Yesterday my friends and I talked to protestors outside the National Theater who have been occupying the building for over a month (Ziller Theatre Squat). They are theater students who have been told that their arts degrees are virtually worthless as the government has decided to downgrade their certificates. Our one assignment in Greece is to talk to locals and do informal interviews around a broadly identified research topic. We all felt drawn to the fact that people our age were engaged in such an ambitious movement and immediately wanted to talk to them. As our class passed the theater for the second time this week, we asked permission to break off and talk to them. The students were very friendly and eager to tell us about their cause in English. We talked to three young women who said that the cuts to the arts are spurred by corruption and that the train tragedy is the case in point of the government failing to do its job. I am not sure yet where I am going with my assignment, but I feel solidarity with the students. They laughed about their outfits being typical of art students and gleefully talked about their aspirations to continue studying the arts. One of them said she would do anything to go to Juilliard. At that moment, they could have easily been my friends at home in the United States talking about their dreams. This article explains further than I can here.

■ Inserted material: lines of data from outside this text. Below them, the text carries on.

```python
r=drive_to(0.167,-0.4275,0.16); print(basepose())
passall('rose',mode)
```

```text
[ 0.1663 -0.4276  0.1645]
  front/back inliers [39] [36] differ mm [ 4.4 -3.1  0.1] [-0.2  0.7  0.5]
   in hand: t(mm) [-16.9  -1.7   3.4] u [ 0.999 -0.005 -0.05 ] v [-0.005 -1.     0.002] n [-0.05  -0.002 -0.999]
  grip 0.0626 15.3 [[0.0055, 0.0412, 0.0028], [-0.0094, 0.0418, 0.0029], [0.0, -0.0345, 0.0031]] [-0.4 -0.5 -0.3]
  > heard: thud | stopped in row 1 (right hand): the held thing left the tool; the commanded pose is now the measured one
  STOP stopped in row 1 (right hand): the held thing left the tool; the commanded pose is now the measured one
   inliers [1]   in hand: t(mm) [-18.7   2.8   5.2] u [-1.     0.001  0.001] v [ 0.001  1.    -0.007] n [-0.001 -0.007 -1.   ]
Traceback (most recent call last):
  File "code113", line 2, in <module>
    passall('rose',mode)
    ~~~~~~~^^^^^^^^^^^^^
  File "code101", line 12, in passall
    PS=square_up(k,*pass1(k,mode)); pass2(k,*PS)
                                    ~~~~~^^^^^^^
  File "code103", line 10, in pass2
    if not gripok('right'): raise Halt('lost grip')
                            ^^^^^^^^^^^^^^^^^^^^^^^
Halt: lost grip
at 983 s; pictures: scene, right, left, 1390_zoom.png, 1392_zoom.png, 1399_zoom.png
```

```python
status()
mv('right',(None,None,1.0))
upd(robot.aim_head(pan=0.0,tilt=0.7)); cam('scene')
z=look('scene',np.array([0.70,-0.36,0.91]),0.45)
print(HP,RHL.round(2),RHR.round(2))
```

During the week, we have classes from around 9 am to 5 pm. This includes virtual French classes with our Swiss teachers. College Year Athens, which is hosting us for these two weeks, has amazing professors, a spacious student building, and a pleasant cafeteria where we eat on the weekdays. We are located right next to the Panathenaic Stadium in an up-and-coming neighborhood called Pangrati. There are plenty of nice restaurants and the food is absolutely incredible. I can easily say I have had the best food of my life in Athens (note Ama Lachei). The city is chaotic and the drivers are ruthless, but Athens is beautifully alive and friendly. The Mediterranean ease of living is evident and a welcome shift from Switzerland. This past weekend we went to Delphi to see the temple and visit the museum of ancient artifacts. I was blown away to be in a place with such historical and cultural significance. My time here has been a busy heightened sensory dream. I am awe-struck every day that I get to be here and surprised by how emotionally connected I feel to Greece.

Finances (Thursday 2/23-Tuesday 3/8):

– 58 USD at Migros

– 65 USD eating out in Greece

– 46 USD on groceries in Greece

– 21 USD for Greece/EU SIM

= ~190 USD (All covered by SIT food/Greece travel stipends)

* Calculations are not exact but close estimates. USD because confusing to show both Swiss Francs and Euros for Greece.